Publié le 8 oct 2020
Temps de lecture : 2 min.
Neutralité religieuse, contrôle des associations, école obligatoire dès 3 ans... le gouvernement a annoncé les principales mesures du projet de loi contre le « séparatisme ». Une nouvelle fois, ce sont les musulmanes et musulmans qui sont visés par ce texte de loi.

Le ministère de l'Intérieur a publié le texte de loi contre le « séparatisme », mardi 6 octobre, intitulé « projet de loi visant à renforcer la laïcité et conforter les principes républicains ». Ce texte comprend cinq mesures principales, dont le contrôle des associations et l'école obligatoire dès 3 ans.

Selon le texte de loi, les associations bénéficiant d'aides publiques ne peuvent « tenir des discours qui soient contraires à la République ». Les aides seraient ainsi conditionnées à la signature d'un « contrat d'engagements pour le respect des valeurs de la République et des exigences minimales de la vie en société ».

« L'idée était bien de lutter contre le séparatisme principal qu'est l'islam radical », a déclaré le ministre de l’Intérieur Gérald Darmanin, avant d'ajouter : « Ce n'est pas le seul objet du texte qui s'adresse à tous les cultes, contre tous les mouvements sectaires. »

Personne n'est dupe : ce sont bien les citoyennes et citoyens de confession musulmane qui sont visés par ce projet de loi.
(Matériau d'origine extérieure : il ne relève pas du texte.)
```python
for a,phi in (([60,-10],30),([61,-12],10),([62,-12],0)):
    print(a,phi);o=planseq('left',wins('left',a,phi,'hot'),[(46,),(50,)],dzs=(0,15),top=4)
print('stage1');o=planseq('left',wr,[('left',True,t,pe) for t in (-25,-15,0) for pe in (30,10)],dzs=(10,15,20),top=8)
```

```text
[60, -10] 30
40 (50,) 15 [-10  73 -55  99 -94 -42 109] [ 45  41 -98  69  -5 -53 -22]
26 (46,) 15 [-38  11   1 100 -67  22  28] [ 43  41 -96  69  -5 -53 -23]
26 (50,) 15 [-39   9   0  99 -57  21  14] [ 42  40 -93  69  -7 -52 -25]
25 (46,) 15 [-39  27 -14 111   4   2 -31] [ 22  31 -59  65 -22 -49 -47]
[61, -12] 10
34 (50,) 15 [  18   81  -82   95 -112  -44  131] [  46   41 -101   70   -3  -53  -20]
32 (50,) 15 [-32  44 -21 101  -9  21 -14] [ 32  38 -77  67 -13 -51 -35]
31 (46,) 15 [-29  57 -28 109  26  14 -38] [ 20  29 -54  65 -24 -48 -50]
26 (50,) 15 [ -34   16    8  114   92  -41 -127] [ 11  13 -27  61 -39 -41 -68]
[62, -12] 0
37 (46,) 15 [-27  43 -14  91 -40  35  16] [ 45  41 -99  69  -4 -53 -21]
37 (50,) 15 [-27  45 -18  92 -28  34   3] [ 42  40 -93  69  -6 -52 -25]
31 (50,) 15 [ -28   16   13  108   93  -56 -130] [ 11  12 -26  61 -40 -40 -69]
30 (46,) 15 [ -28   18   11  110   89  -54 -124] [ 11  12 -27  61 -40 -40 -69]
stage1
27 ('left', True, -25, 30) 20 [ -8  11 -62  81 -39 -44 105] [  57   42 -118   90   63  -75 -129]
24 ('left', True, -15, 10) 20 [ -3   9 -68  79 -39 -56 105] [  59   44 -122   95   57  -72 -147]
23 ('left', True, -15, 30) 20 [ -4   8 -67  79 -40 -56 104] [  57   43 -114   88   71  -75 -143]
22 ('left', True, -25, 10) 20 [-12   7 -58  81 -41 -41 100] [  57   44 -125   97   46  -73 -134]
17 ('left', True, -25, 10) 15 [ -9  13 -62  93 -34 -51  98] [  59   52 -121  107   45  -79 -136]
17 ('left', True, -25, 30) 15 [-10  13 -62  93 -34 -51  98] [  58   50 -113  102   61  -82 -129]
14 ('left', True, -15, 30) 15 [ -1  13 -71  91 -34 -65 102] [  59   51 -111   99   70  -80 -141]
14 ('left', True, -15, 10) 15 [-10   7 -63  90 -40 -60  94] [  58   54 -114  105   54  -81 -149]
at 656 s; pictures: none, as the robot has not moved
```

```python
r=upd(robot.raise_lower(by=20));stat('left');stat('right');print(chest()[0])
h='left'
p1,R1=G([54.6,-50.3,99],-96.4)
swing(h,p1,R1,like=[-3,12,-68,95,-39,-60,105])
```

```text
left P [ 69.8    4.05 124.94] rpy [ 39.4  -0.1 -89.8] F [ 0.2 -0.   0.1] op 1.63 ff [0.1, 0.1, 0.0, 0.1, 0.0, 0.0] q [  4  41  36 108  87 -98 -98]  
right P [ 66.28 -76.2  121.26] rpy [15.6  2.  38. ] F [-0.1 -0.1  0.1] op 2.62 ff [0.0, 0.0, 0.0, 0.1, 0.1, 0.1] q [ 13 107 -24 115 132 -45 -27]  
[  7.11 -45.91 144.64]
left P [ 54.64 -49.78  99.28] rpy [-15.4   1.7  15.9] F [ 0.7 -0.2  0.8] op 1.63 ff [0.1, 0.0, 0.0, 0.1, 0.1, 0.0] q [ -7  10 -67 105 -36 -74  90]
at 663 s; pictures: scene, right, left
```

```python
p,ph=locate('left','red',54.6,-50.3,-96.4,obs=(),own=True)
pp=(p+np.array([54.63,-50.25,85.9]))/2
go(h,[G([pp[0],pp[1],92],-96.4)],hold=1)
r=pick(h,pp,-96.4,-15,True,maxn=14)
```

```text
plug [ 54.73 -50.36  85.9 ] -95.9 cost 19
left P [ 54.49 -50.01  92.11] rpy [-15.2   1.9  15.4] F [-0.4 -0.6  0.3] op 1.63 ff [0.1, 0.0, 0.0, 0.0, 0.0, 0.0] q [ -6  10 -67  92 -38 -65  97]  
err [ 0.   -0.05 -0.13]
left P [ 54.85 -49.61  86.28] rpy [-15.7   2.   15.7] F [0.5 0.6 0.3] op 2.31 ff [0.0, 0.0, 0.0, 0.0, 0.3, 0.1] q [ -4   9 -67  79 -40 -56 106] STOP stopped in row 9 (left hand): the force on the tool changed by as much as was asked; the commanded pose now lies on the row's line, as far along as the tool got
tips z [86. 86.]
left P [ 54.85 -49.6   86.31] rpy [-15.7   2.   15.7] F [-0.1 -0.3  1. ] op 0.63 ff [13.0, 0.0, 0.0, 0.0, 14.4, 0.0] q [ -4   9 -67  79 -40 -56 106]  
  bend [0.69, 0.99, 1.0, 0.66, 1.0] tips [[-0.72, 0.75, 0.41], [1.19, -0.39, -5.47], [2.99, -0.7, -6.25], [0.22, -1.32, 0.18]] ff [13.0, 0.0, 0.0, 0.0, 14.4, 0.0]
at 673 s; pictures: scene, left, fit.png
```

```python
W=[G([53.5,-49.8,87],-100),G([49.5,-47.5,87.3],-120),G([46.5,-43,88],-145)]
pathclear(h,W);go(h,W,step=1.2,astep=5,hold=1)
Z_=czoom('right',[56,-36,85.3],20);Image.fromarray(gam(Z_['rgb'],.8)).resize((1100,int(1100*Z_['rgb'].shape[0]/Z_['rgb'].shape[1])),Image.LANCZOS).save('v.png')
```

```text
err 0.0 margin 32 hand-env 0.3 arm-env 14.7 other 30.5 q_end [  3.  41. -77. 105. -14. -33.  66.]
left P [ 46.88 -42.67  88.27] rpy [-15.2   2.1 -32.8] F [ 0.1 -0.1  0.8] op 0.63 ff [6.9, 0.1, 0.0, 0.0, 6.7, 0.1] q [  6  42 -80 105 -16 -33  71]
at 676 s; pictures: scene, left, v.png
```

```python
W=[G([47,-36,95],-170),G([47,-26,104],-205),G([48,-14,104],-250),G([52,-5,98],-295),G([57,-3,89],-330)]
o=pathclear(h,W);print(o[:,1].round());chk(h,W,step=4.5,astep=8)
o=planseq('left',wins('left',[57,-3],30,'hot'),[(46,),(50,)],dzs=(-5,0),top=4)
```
Ces dernières semaines, une véritable campagne s'est tenue dans les médias. Ce projet de loi porte un héritage colonial raciste et s'inscrit dans un contexte marqué par une recrudescence d'actes et de paroles racistes dans le débat public public :

  • l’usage du mot « ensauvagement » répété par les membres du gouvernement et repris par les médias ;
  • la monstrueuse mise en scène raciste de la députée Danièle Obono dans un magazine ;
  • la « plaisanterie » d’un ancien président de la République assimilant « singes » et personnes noires ;
  • les humiliations publiques répétées de femmes qui portent le foulard…

Récemment, une dirigeante de l'Unef a été attaquée sur son voile, alors qu'elle s'exprimait sur l'aggravation des conditions de vie des étudiants dans le contexte de crise sanitaire.

La laïcité a pour objectif principal de garantir les libertés et l'égalité. L’État se doit justement d'être neutre et laïc pour permettre aux citoyennes ou citoyens d'exprimer librement leurs idées, dans la mesure où cette expression n’empiète pas sur la liberté d’autrui.

La CGT rappelle son attachement à la laïcité telle que définie dans la loi de 1905. La modifier, comme le projette l’exécutif, risque de détruire cet équilibre et de renforcer l’instrumentalisation de la laïcité.

Cette instrumentalisation est doublement dangereuse : elle fait le jeu de l'extrême droite et divise la société.